The hurricane had been lowered to a Category 4 storm after its sustained winds fell to 150 mph, but it was reclassified after a hurricane hunter plane flew into the eye to measure its intensity yesterday afternoon. A hurricane hits the top of the Saffir-Simpson hurricane scale when its winds reach 156 mph.
The slow-moving, powerful storm was still several days from land, and forecasters were unsure whether it would strike the United States. However, computer models predicted that it would turn toward the Carolinas over the next five days.
"It's not definite, but things are looking more ominous than [Friday] for the East Coast," National Hurricane Center meteorologist Eric Blake said yesterday.

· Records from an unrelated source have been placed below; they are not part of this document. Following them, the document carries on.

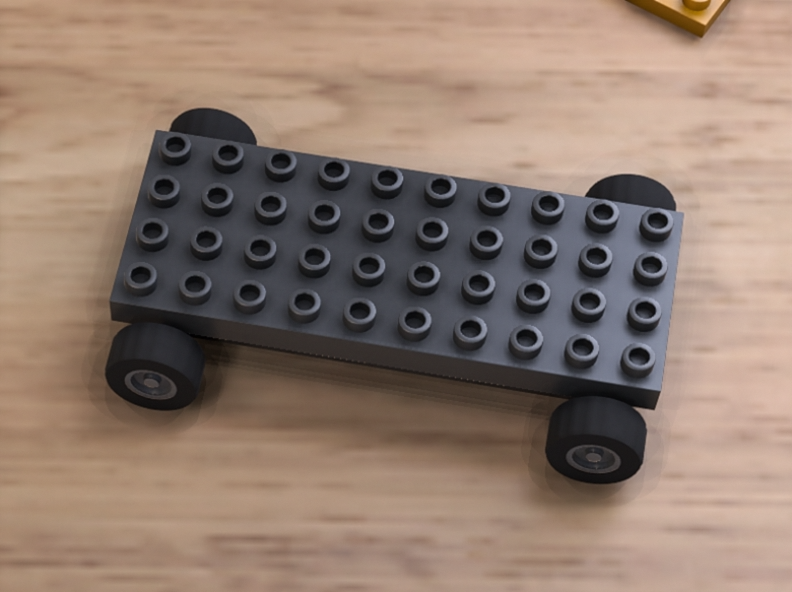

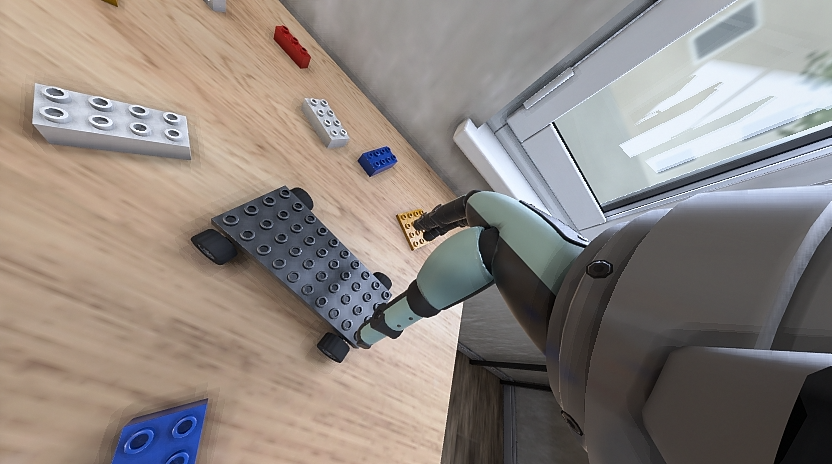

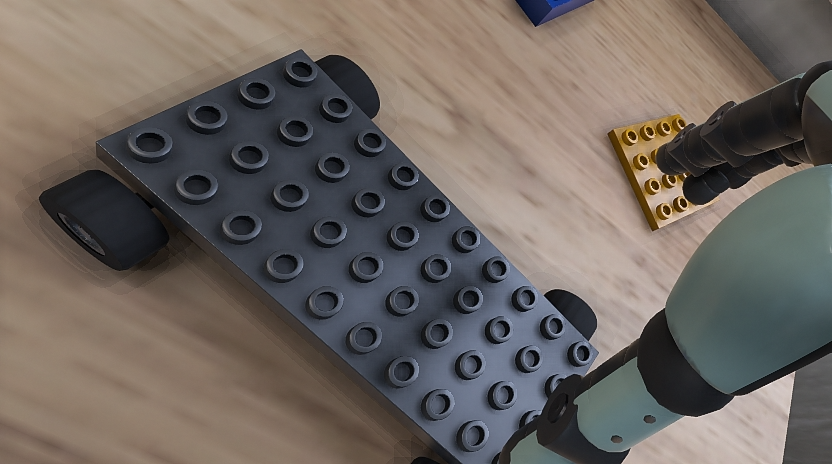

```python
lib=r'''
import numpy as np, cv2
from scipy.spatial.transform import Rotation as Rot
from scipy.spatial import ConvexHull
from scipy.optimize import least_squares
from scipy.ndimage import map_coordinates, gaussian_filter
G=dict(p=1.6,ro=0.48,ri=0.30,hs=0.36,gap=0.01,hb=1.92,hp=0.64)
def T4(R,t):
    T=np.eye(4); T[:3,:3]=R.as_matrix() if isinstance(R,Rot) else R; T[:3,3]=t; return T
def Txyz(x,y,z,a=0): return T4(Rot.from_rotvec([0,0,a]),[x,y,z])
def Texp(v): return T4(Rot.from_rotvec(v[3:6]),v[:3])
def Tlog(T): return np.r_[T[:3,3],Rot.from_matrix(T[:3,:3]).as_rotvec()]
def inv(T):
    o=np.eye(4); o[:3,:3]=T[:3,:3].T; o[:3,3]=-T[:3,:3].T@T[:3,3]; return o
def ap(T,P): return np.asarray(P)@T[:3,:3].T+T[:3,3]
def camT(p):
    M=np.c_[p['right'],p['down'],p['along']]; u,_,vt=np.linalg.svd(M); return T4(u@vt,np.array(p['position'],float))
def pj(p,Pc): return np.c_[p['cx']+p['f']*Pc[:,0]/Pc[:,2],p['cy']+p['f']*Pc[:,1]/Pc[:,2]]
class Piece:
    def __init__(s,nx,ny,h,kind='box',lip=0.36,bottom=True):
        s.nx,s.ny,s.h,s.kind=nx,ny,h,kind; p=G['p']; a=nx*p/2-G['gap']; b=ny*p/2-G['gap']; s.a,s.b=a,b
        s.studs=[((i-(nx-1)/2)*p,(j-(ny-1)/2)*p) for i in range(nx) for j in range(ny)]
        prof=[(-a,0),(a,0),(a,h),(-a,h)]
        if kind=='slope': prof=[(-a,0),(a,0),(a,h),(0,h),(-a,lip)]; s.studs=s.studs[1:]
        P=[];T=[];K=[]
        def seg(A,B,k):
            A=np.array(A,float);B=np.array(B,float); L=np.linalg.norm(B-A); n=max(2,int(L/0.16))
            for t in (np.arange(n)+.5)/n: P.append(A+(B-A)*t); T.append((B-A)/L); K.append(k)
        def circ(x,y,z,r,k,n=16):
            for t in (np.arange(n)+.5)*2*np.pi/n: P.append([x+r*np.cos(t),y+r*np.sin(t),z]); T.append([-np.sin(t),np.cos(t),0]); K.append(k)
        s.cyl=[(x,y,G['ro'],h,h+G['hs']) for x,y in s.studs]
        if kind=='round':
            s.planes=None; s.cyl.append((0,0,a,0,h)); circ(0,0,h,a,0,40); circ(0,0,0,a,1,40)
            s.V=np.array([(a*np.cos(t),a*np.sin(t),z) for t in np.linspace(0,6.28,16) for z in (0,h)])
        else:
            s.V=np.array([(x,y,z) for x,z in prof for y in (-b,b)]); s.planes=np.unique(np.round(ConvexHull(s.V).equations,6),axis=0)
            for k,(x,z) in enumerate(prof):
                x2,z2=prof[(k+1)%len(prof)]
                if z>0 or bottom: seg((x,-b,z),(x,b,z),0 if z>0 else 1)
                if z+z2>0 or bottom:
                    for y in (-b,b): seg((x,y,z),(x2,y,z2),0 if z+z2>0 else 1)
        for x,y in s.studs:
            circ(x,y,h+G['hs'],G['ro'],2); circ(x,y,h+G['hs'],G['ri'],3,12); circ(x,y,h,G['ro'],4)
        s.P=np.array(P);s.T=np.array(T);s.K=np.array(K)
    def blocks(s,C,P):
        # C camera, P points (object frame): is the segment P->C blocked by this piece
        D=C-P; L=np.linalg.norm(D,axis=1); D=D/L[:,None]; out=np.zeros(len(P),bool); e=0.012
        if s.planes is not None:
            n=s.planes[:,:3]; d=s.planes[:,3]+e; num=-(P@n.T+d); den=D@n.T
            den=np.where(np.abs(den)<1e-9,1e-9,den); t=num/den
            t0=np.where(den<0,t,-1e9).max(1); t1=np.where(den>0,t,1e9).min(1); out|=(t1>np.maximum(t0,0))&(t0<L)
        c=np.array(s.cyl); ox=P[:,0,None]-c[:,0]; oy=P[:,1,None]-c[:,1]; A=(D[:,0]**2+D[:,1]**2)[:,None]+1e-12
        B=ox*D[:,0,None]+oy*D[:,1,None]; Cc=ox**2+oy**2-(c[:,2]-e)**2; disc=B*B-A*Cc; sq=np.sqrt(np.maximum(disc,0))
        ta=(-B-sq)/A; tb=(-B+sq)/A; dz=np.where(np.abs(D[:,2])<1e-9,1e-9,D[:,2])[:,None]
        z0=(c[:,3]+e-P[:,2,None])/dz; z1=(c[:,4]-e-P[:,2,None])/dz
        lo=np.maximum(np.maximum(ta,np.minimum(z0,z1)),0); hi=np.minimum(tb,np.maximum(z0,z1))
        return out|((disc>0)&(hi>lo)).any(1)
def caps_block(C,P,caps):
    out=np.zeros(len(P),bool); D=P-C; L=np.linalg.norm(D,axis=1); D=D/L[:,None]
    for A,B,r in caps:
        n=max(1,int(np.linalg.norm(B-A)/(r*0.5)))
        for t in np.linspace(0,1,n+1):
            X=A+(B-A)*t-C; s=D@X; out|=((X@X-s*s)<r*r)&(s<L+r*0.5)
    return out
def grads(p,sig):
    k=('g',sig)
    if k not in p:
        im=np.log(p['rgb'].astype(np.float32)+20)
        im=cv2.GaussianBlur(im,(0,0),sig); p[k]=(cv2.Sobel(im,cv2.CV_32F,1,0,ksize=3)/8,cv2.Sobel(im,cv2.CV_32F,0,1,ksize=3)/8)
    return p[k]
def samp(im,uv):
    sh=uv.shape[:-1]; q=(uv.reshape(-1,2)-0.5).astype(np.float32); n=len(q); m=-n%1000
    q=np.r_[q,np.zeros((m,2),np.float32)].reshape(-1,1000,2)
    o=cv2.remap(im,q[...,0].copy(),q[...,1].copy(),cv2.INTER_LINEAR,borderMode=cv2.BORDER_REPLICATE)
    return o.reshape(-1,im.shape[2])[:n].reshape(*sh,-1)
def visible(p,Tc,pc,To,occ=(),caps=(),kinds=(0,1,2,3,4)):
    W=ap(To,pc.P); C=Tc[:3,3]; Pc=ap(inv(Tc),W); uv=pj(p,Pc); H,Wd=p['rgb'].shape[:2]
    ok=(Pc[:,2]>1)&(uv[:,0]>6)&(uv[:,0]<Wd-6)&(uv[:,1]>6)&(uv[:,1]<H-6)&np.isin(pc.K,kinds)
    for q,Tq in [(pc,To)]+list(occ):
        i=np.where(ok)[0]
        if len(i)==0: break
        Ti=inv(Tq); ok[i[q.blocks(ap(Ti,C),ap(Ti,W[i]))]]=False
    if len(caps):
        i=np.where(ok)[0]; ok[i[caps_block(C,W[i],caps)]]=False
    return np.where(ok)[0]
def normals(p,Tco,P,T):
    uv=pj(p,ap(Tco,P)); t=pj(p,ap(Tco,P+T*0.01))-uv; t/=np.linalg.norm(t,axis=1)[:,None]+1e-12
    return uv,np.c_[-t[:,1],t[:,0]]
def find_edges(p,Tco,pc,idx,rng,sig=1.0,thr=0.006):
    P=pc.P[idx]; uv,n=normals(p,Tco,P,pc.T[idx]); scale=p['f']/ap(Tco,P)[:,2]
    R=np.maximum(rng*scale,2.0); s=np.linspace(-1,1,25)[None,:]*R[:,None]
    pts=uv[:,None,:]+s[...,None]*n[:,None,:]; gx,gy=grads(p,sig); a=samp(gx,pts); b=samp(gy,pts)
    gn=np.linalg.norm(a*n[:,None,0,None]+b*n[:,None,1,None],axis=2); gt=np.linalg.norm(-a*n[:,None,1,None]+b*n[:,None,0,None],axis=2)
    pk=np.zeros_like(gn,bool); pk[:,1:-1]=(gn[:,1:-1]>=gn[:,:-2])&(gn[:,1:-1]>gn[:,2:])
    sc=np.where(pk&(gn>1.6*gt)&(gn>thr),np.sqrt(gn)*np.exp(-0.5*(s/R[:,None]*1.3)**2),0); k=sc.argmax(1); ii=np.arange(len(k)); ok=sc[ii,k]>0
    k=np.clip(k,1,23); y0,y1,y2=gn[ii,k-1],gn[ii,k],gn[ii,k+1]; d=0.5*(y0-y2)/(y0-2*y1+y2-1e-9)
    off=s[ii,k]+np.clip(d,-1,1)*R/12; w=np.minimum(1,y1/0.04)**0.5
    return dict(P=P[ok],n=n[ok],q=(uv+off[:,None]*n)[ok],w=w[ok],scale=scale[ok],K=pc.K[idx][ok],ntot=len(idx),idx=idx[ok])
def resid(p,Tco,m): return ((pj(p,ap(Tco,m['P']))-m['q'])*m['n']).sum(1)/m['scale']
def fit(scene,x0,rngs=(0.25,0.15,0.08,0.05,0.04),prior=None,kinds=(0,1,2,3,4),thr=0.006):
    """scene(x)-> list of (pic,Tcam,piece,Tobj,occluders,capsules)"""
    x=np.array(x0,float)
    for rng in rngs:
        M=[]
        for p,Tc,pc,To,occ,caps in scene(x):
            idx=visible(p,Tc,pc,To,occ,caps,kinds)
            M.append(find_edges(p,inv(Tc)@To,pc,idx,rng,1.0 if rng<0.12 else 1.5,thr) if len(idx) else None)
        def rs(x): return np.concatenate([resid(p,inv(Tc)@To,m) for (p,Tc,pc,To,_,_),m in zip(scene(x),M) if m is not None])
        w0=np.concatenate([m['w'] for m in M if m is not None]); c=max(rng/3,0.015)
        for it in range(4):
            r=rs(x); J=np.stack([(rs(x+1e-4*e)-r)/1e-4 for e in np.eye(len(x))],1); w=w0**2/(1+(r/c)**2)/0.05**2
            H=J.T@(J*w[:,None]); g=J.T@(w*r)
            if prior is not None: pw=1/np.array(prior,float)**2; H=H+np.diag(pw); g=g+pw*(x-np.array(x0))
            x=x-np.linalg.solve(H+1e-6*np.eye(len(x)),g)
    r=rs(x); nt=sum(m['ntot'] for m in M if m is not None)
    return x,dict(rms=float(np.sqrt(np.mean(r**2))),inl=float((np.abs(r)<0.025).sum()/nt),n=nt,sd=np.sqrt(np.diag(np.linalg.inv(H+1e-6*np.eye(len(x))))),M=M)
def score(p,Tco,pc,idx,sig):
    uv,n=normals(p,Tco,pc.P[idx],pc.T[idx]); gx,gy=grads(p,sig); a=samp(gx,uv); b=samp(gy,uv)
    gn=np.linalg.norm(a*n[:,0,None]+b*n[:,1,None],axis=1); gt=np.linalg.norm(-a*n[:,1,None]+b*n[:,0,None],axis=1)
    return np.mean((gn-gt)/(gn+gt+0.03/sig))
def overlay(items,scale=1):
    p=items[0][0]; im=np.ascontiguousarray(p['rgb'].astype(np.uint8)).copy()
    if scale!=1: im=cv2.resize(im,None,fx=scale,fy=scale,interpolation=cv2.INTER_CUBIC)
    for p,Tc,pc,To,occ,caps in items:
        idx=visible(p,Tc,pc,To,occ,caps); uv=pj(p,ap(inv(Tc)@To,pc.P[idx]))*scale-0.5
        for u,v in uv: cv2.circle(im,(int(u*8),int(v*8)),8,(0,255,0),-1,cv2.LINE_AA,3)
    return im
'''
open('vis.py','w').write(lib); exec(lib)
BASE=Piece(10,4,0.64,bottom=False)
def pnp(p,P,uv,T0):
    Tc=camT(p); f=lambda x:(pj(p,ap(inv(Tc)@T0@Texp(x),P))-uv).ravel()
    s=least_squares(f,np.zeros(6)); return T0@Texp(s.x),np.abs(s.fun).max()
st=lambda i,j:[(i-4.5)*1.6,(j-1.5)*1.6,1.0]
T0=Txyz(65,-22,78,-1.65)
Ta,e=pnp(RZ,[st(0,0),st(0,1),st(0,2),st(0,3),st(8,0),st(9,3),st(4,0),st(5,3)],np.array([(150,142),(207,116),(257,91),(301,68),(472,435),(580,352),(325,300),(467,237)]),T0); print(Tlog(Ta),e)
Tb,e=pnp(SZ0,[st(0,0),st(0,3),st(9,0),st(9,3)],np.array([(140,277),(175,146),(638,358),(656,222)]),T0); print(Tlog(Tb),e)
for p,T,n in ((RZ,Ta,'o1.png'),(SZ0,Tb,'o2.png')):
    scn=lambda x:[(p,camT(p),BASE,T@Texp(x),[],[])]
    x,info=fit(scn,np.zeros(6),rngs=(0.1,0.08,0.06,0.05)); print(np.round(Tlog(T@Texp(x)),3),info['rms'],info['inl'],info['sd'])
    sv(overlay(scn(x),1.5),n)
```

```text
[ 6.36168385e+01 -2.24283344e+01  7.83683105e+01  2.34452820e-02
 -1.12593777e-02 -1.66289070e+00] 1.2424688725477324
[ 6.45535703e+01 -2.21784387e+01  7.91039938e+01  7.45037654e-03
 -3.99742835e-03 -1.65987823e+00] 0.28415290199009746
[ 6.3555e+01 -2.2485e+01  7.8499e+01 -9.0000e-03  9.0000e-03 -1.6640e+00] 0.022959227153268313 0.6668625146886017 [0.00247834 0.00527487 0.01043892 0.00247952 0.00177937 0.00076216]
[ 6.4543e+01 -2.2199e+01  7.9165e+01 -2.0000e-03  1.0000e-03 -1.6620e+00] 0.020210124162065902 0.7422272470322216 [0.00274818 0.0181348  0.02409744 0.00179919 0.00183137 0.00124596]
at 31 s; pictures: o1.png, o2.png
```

At 5 p.m., Isabel was centered about 375 miles northeast of San Juan, Puerto Rico, and moving west-northwest at 12 mph. Forecasters expected it to continue that movement until this afternoon.
The National Hurricane Center's five-day forecast for Isabel puts the hurricane roughly 200 miles east of the North Carolina-South Carolina border early Thursday, if it makes a predicted turn to the northwest.
Forecasters said Hurricane Isabel could still strike anywhere from north Florida through the mid-Atlantic, and officials warned East Coast residents to be alert. They expected to know more about the potential direction of the storm tonight.
Some residents along the East Coast were buying water, plywood and other supplies just in case Isabel made landfall.
In coastal Georgia, the Chatham County Emergency Management Agency encouraged people to review their hurricane plans, which should include adequate supplies, updated insurance coverage and evacuation routes.
South Carolina Gov. Mark Sanford and other state officials were briefed yesterday by the state Emergency Management Division on emergency preparations. The state went on an elevated alert status Friday.
The last Atlantic hurricane to develop into a Category 5 storm was Mitch in 1998, which killed about 11,000 people in Central America.
The last two Category 5 hurricanes to strike the U.S. coast were Andrew in 1992 and Camille in 1969. Andrew, still the most expensive natural disaster in U.S. history with a $30 billion damage toll, tore through south Florida and Louisiana, killing 43 people. Camille killed 143 on the Gulf Coast and 113 in Virginia flooding.